Uma última categoria, a menos numerosa, é a dos agricultores em transição para a produção orgânica ou agroecológica. Eu calculo que estes somam cerca de 200 mil famílias e que podem dobrar apenas adensando as adesões de vizinhos aos núcleos já existentes nos territórios.
Para este grupo, já existe um programa em curso, embora em dimensões muito menores do que o desejado. Trata-se do programa do BNDES/FBB, conhecido como Ecoforte. Este programa tem imensa importância para o futuro do desenvolvimento rural sustentável. Ele reúne em seu orçamento uma parte dos recursos necessários para o financiamento de projetos integrados de desenvolvimento agroecológico. Este programa merece ser avaliado para ampliar o escopo das políticas que vem incorporando, incluindo crédito, fomento, pesquisa, acesso a mercados e outros. E ele deve ser ampliado para atingir públicos mais amplos, em um processo de aumento de escala dentro dos territórios onde as organizações dos agricultores estão inseridas.

Dentro destes quatro marcos programáticos possíveis, todos dirigidos por uma lógica de aumento da segurança alimentar, muitos programas mais específicos poderão ser definidos, como programas para quilombolas, para indígenas, para seringueiros, pescadores, assentados e outros setores.

Quanto recurso vai ser destinado a cada um deles?

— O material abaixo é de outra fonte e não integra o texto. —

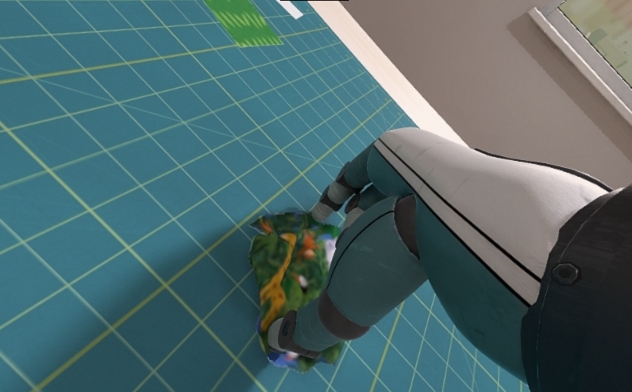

Isto depende de decisões dos movimentos sociais e do próprio governo. Os movimentos deverão definir suas prioridades e o governo suas possibilidades. É difícil que se consigam recursos suficientes para lidar com o público total da AF, mas será possível pelo menos deixar de privilegiar os mais privilegiados e redirecionar os recursos para outros públicos.

Deste modo, chegamos ao modelo de debate que foi proposto, onde se procura esclarecimentos do MDA em relação a seus objetivos, prioridades de público, prioridades de modelo de desenvolvimento. Pode ser que muito do que está sendo questionado já esteja estudado e formulado e será ótimo ouvir do MDA o que tem refletido e o que estão propondo. Mais ainda, uma grande parte deste questionamento deverá vir dos movimentos sociais. Os movimentos têm suas análises em relação a objetivos, a públicos prioritários e tipo de programas a serem implementados. Cabe ao governo explicar sua visão própria e cotejá-la com as visões oriundas da sociedade civil, no esforço necessário de encontrarmos um projeto comum.

Jean Marc von der Weid é ex-presidente da UNE entre 1969 e 1971, fundador da ONG Agricultura Familiar e Agroecologia (AS-PTA) em 1983, ex-membro do CONDRAF/MDA entre 2004 e 2016. Militante do movimento Geração 68 Sempre na Luta.